Тяжело и неровно дыша, Нина поднялась с колен, страстно — взволнованная, испуганная и обрадованная.
— Что вы? Что вы? Что вы делаете? Грех какой так обижать беззащитную.
А у самой в серо-голубых глазах призыв и желание.
За восемнадцать лет, прожитых в степи, среди снега или одуванчиков, она не испытала еще ни разу смутного волнения первых порывов любви. Правда, ждала их и звала бессознательно. И теперь они нахлынули вдруг, горячие, долгожданные.
Вот он — её идеал, этот смуглый красавец, этот новый Владимир Ленский, что целует ее и шепчет ей на ушко:
— Нинуся… Ниночка… Нинуша… Прелесть моя, сказка моя степная, непосредственная… Ниненок мой, одуванчик мой, снежинка моя милая, ведь я влюблен сейчас в тебя… Видишь, влюблен?.. Околдовала ты меня сразу, маленькая колдунья. Ну, так поцелуй же, ну, так приласкай же… Ну, сама поцелуй… Ну, Ниночка…
Ах, какой голос! Ах, какие бархатные нотки в нем! В самую душу просятся. В самую душу вонзаются… И голова от них кружится… И сердце бьется…
И сразу бледнея от приступа и волны первой неудержимой страсти, Нина прильнула к чувственному алому рту, по-детски закинув за шею Радина хрупкие маленькие ручки и шепча словно в забытье: «Владимир Ленский! Владимир Ленский! Мой Димушка! Мой миленький! Мой родной»!
VI
Так же шептала и в отдельном купе, которое занимал с товарищем-попутчиком Радин в поезде и куда уговорил, сняв лыжи, пойти отогреться Нину. Товарищ завел знакомства с барышнями из соседнего вагона и ушел с ними смотреть на расчистку пути, и Дима запер купе на задвижку.
Дрожа, но уже не от холода, а от волнения, сидела у него на коленях Нина… Ела конфеты из поставленной перед ней на вагонном столике-полочке коробки, пила налитый из дорожной фляги в микроскопическую рюмку-крышку крепкий и сладкий как сироп ликер.
— Это бенедиктин, — шептал Радин, — всегда беру с собой в дорогу. Пей, пей, не бойся, лучше согреешься… А опьянеешь, — поцелую-расцелую хорошенько и протрезвлю совсем.

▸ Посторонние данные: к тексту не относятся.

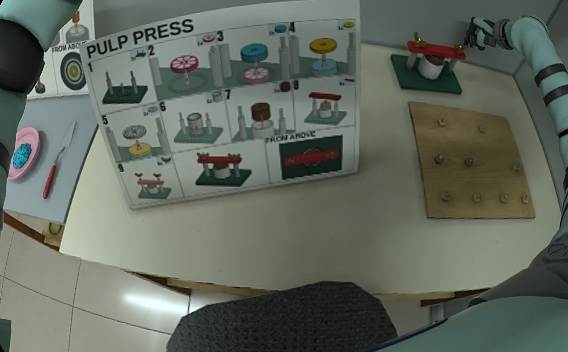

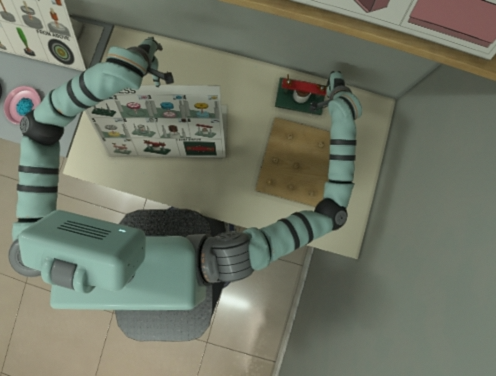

Но поцелуи пьянили больше ликера. А тепло и полусвет, господствующие в купе, расслабляли, наводя истому. И постепенно смуглое лицо, склонявшееся над лицом Нины, делалось все больше, все значительнее, все прекраснее. Туманом застлалось зрение. Клокочущая волна залила тело, хлынула в голову, свинцом напитала жилы, и, слабея, с сомкнутыми глазами и тихим криком радостного ужаса, восторга и страха, охмелевшая девушка упала на грудь Радина.